Regular readers may recall that this august journal was first to reveal the small technical difficulties with the $100 million Pinzgauer LOV project (the replacements for the ageing Landrovers). The transmissions were overheating, rendering then unusable.

Well this week the Chief of Defence Force Air Marshal Bruce Ferguson fronted up to the Select Committee. The transmission problem, he told the Committee proudly, had been fixed. Large cooling fans had been installed and they kept the transmissions working just fine. The only problem was the fans were so noisy that they did not meet OSH requirements.

So the LOVs we are sending in to the world’s danger zones are first class. It’s just that the guys driving them either have to wear earmuffs (so they can’t hear what’s happening around them), or they go deaf.

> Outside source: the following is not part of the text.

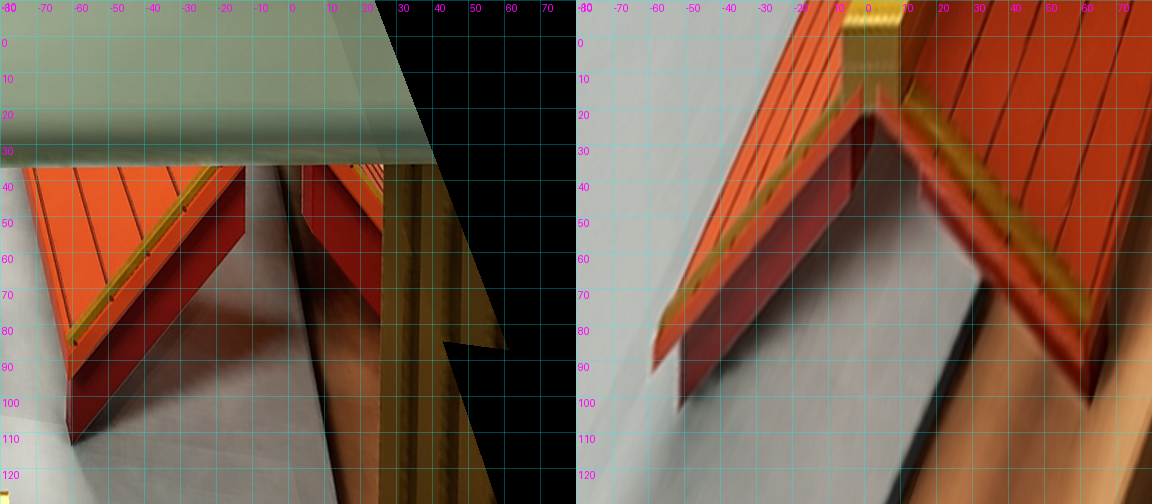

Oh, well that’s ok then.

The 2005 Baubles I

t would be churlish, at the end of such an eventful political year, not to present the mccully.co 2005 Baubles to those who have rendered services above and beyond the call of duty:

The 2005 Bauble for Public Administration goes to our old friend Dr Bewildered for the truly outstanding feat of restructuring the tired, incompetent and unprofessional Immigration Service and leaving it even more tired, incompetent and unprofessional than it was before.

The 2005 Pinocchio Bauble goes to TVNZ Chair Craig Boyce for telling a Select Committee that TVNZ directors hadn't expressed their lack of confidence in Dame Ann Hercus and requested her resignation, and that he hadn't gone to ask the Minister to fire her when she refused to go, when actually both of these things did happen.

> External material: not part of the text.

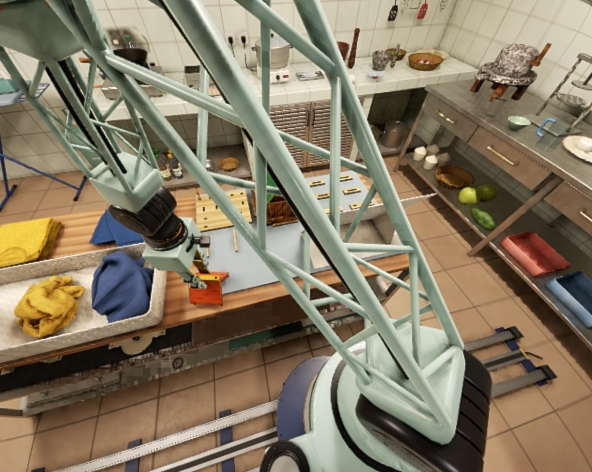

The 2005 Bauble for Services to Sport goes to David Benson-Pope for establishing tennis as a physical contact sport.

The 2005 Survivor Bauble for holding on to the baubles of office without expending any effort or being able to list a single achievement goes to Judith Tizard (probably because they forgot she was still there).

The 2005 Bauble for Barefaced Cheek goes to State Services Commissioner Dr Mark Prebble, who sent a circular to public servants prior to the election to remind them of their obligations of political neutrality when it was he who withheld critical Corngate papers which Helen Clark had said were being released in the days before the 2002 election, to the considerable political advantage of the Labour Party.

The 2005 Bauble for Services to the Sisterhood goes to Dame Ann Hercus, for her generous advice to TVNZ directors and executives as to the wishes of the Government on the matters at hand.

The Craven Sisterhood Lackey of the Year Bauble proved to be the toughest assignment for the judges. All media outlets in the Parliamentary Press Gallery made spirited bids at times for this honour. But in the end (and we apologise immediately to Tracey Watkins and Comrade Vernon Small at the DomPost who showed real commitment), for sheer unremitting consistency it was impossible to go past Radio New Zealand. Whether it was Union boss Brent Edwards, in charge of their Election Unit, Education Reporter Gail Woods faithfully retailing the Labour and Teachers’ Union line, the unbroken chorus of lefty-pinko on-air presenters, or CEO Peter Cavanagh attending assiduously to the wishes of his political masters, it was a complete, all-round performance.

But what, we hear you ask, about our Minister of Foreign Affairs? Surely a little bauble or two would be appropriate to recognise his contribution to politics in 2005. Well, no actually. After promising that he would not accept the baubles of office, then leaving his mates baubleless as he himself assumed control of the bauble factory, if there is one person in the country who doesn't need any more baubles in 2005, it’s Winston Peters.

Merry Christmas

Thanks for your interest during an eventful 2005. Merry Christmas and all the best for 2006.